Para prevenir la cuperosis se deben evitar aquellos factores que puedan desencadenarla, mencionados anteriormente. En personas con cuperosis es fundamental evitar exponerse al sol sin protección. También debe evitarse el tabaco y el alcohol, y llevar una alimentación rica en antioxidantes y vitaminas.

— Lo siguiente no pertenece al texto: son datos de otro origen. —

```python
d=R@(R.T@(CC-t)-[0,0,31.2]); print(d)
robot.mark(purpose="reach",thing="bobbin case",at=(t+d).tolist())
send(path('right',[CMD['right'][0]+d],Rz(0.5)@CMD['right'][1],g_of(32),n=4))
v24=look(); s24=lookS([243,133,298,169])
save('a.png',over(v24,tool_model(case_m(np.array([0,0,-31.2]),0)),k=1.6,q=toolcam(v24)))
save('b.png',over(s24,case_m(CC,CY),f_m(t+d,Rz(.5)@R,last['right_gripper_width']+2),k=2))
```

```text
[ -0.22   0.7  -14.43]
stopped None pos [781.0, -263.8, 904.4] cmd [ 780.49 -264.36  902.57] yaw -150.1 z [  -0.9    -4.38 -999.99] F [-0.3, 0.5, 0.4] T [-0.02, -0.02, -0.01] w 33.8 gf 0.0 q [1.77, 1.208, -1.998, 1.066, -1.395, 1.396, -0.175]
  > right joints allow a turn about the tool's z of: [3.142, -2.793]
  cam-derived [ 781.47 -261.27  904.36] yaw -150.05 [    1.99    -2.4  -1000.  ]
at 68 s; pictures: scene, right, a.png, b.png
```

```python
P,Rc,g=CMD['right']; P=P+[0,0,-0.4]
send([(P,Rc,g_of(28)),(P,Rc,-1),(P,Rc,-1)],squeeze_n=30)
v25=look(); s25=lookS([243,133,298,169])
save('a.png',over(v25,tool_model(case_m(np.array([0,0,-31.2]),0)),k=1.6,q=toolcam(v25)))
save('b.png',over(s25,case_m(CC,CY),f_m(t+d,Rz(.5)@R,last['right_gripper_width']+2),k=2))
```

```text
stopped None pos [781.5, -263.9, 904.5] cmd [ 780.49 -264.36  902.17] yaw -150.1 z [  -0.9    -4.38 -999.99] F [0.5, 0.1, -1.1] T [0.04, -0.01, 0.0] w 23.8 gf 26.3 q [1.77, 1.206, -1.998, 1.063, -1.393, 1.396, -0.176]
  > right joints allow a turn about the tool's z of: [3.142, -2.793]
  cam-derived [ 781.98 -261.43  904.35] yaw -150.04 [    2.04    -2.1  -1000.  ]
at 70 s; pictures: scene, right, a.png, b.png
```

Tratamientos para la cuperosis

El dermatólogo será quien establezca el mejor tratamiento en función del tipo y grado de cuperosis que sufra el paciente. Lo más recomendable es prevenirla, evitando todos aquellos factores que puedan influir en su aparición. Pero, por otra parte, es importante seguir unos cuidados cosméticos específicos con productos que ayuden a reducir el enrojecimiento de la piel, además de hidratarla y eliminar la tirantez. En este sentido, esta podría ser la rutina:

  • Limpieza facial: debe ser diaria, mañana y noche. No obstante, al estar la piel muy sensible y enrojecida, no es conveniente utilizar detergentes (jabones), así que estos deberán ser suaves, preferiblemente sin aclarado y sin componentes irritantes. Las aguas micelares, por ejemplo, son una buena opción: retiran el maquillaje y limpian el rostro. Además, es importante evitar productos exfoliantes, sobre todo si son químicos y mecánicos, ya que la piel puede irritarse e incluso sufrir lesiones.
  • Hidratación de la piel y tratamiento: una vez limpia la piel hay que hidratarla, ya que la piel con cuperosis es más fina y tiene más tendencia a la sequedad. Además de reponer agua y lípidos hay que tratar la piel con cremas que estimulen la circulación, que eviten la dilatación de capilares, que alivien la sensación de calor y que calmen la irritación. Asimismo, algunos suplementos nutricionales como B3, antioxidantes y ruscus pueden ayudar.
  • Maquillaje: las pieles con cuperosis requieren BB Creams específicas para este tipo de piel. No solo corrige y disimula las rojeces sino que ayudará a la paciente a verse mejor. Además, estos productos hacen de barrera ante el frío, el sol, la contaminación…
  • Protección solar: es un paso imprescindible a incluir en la rutina diaria. Las radiaciones solares pueden producir cuperosis pero también resecar la piel y acelerar el envejecimiento.

¿Qué especialista lo trata?

El especialista que trata la cuperosis es el dermatólogo, que analizará las rojeces y problemas de la piel para poder establecer el mejor tratamiento, con una rutina específica de hidratación facial.